During the trading on Wednesday, October 2, 2019, the financial markets will pay attention to the release of economic calendar data, which usually results in changes in price movements - the economic calendar is a key tool for the fundamental analysis of news to predict the performance of the markets. Therefore, care must be taken until the actual results of those data are announced to take the right trading decision. The economic news today are:
ADP survey to determine the change in US non-farm employment: In the United States, private companies hired 195 thousand workers in August, more than analysts' expectations of 149 thousand after the previous month's reading was revised to 142 thousand. The services sector added 184,000 jobs, driven by education and health; entertainment and hospitality. Trade, transport and utilities; professional and commercial services and financial activities. The information sector lost 6,000 jobs. The commodity sector hired 11,000 workers mainly in manufacturing and construction. In the natural resources and mining sector, employment declined by the year 2000.
The outlook for September 2019 is 140,000 new jobs.
US crude oil inventories: In the United States, crude oil inventories rose by 2.412 million barrels during the week ended September 20 after an increase of 1.058 million barrels in the previous period. Analysts had expected inventories to fall by 0.249 million barrels. Gasoline inventories rose 0.519 million barrels after an increase of 0.781 million barrels the previous week. Analysts had expected gasoline stocks to rise 0.296 million barrels.

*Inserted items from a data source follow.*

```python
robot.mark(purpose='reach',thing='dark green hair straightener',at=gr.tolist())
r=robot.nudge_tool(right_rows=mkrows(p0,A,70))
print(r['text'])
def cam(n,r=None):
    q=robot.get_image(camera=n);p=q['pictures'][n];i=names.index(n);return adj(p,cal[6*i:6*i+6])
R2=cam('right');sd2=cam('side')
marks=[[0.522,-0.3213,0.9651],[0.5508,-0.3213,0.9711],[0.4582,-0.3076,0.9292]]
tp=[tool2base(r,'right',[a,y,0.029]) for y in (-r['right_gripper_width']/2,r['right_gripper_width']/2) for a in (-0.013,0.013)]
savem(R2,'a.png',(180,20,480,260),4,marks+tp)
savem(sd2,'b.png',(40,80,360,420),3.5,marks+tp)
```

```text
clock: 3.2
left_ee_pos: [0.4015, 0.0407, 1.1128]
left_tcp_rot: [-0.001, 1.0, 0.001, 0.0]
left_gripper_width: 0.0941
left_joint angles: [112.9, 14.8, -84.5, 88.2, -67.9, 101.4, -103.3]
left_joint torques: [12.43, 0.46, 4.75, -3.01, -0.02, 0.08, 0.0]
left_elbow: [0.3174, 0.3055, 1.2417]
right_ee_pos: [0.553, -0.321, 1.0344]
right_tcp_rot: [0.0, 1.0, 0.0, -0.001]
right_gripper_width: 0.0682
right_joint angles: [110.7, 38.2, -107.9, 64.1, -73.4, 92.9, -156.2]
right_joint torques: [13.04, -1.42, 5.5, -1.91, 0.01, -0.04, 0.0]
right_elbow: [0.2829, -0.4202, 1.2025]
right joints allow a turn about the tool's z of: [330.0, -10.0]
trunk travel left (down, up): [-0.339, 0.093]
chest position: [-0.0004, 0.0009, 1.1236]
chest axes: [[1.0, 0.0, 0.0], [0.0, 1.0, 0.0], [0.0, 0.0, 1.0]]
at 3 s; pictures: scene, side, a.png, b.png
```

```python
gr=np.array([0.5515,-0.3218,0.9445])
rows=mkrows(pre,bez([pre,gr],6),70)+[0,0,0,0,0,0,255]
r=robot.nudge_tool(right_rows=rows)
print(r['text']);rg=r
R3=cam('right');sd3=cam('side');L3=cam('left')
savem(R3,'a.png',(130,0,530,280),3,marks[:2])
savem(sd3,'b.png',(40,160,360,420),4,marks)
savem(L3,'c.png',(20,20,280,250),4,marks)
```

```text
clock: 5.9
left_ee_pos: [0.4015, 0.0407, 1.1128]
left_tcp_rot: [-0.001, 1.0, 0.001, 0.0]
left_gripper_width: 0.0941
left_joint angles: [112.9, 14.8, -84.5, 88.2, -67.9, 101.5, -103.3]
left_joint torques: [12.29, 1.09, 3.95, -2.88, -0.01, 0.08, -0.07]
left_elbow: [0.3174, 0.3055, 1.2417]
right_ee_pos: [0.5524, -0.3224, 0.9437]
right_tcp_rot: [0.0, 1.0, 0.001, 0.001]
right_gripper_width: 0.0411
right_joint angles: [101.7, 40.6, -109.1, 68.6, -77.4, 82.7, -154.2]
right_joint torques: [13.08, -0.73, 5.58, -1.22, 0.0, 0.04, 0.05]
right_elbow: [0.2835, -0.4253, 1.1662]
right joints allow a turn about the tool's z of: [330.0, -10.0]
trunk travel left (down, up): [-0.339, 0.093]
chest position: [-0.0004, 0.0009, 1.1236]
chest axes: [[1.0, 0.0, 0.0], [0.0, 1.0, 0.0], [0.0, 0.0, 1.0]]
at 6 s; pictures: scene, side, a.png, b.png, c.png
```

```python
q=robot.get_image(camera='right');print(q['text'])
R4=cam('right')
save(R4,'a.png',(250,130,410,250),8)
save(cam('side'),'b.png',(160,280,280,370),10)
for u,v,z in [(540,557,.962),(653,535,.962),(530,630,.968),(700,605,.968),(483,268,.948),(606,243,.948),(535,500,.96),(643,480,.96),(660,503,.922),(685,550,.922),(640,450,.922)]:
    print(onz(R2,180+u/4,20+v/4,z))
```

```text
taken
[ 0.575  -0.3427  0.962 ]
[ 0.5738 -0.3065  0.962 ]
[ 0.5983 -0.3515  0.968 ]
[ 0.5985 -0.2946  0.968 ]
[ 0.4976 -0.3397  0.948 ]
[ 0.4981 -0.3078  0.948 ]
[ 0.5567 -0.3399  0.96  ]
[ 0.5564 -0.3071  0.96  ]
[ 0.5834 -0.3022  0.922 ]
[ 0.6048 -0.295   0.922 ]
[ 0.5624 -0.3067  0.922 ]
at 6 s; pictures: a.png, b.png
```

On the latest economic data: Japan's sales tax was approved to increase to 10% from 8% as of Tuesday, amid fears that these long-delayed measures could hinder the fragile growth path of the world's third largest economy. Adequate measures were taken to mitigate the effects of the rise after previous tax increases - an increase of two points to 5% in 1997 and another to 8% in 2014 - which led to the recession, officials said.
The Reserve Bank of Australia cut its key interest rates for the third time this year and noted further easing to support employment and income growth. The Reserve Bank of Australia's board of governors, governed by Philip Lowe on Tuesday, decided to cut interest rates by 25 basis points to a record low of 0.75 per cent. The outcome of the meeting was in line with expectations. The bank earlier cut interest rates in June and July. The rate cut in July was the first since mid-2012.
Inflation in the Eurozone eased in September and is still far from the ECB's target, which supports the recent ECB decisions, led by Mario Draghi, to pass the latest stimulus plans. The European statistics agency Eurostat announced on Tuesday that annual inflation fell to 0.9% in September from 1.0% in August.
Lower inflation is a strong signal of economic weakness and has been a concern for officials at the European Central Bank, which aims to have the inflation rate just below 2%. The central bank, which sets monetary policy for Euro countries, decided on September 12 to launch a package of measures aimed at increasing inflation and supporting weak growth. Those measures include cutting the key interest rate to - 0.5% from 0.4% and starting the purchase of 20 billion euros ($ 22 billion) per month of government and corporate bonds, a move that injects more money into the economy. It aims to make credit cheaper for businesses and stimulate economic activity as inflation increases.